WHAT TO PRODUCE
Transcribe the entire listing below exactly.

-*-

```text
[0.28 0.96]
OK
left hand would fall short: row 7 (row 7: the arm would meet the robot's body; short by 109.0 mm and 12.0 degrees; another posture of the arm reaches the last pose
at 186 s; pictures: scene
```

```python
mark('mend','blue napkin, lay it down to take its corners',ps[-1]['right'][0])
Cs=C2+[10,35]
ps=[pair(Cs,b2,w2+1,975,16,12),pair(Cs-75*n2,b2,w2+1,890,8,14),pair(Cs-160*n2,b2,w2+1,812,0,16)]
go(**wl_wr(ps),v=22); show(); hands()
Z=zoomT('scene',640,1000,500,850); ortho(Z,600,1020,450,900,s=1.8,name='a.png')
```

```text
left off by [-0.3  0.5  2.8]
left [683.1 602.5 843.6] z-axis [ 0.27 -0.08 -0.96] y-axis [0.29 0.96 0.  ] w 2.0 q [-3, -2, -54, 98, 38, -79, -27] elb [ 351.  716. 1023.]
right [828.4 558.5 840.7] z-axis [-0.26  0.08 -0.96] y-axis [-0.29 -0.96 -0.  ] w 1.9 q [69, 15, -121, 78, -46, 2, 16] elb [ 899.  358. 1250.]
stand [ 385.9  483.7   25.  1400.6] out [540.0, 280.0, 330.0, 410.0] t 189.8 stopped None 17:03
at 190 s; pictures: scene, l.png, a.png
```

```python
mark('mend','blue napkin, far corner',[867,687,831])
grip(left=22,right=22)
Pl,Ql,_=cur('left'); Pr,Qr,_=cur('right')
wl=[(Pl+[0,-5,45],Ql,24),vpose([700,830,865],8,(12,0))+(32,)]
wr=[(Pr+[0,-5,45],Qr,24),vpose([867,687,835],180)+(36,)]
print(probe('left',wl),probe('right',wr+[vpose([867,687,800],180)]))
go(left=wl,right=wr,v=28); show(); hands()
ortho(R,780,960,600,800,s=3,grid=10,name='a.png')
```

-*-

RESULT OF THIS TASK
```text
[0.28 0.96]
OK
left hand would fall short: row 7 (row 7: the arm would meet the robot's body; short by 109.0 mm and 12.0 degrees; another posture of the arm reaches the last pose
at 186 s; pictures: scene
```

```python
mark('mend','blue napkin, lay it down to take its corners',ps[-1]['right'][0])
Cs=C2+[10,35]
ps=[pair(Cs,b2,w2+1,975,16,12),pair(Cs-75*n2,b2,w2+1,890,8,14),pair(Cs-160*n2,b2,w2+1,812,0,16)]
go(**wl_wr(ps),v=22); show(); hands()
Z=zoomT('scene',640,1000,500,850); ortho(Z,600,1020,450,900,s=1.8,name='a.png')
```

```text
left off by [-0.3  0.5  2.8]
left [683.1 602.5 843.6] z-axis [ 0.27 -0.08 -0.96] y-axis [0.29 0.96 0.  ] w 2.0 q [-3, -2, -54, 98, 38, -79, -27] elb [ 351.  716. 1023.]
right [828.4 558.5 840.7] z-axis [-0.26  0.08 -0.96] y-axis [-0.29 -0.96 -0.  ] w 1.9 q [69, 15, -121, 78, -46, 2, 16] elb [ 899.  358. 1250.]
stand [ 385.9  483.7   25.  1400.6] out [540.0, 280.0, 330.0, 410.0] t 189.8 stopped None 17:03
at 190 s; pictures: scene, l.png, a.png
```

```python
mark('mend','blue napkin, far corner',[867,687,831])
grip(left=22,right=22)
Pl,Ql,_=cur('left'); Pr,Qr,_=cur('right')
wl=[(Pl+[0,-5,45],Ql,24),vpose([700,830,865],8,(12,0))+(32,)]
wr=[(Pr+[0,-5,45],Qr,24),vpose([867,687,835],180)+(36,)]
print(probe('left',wl),probe('right',wr+[vpose([867,687,800],180)]))
go(left=wl,right=wr,v=28); show(); hands()
ortho(R,780,960,600,800,s=3,grid=10,name='a.png')
```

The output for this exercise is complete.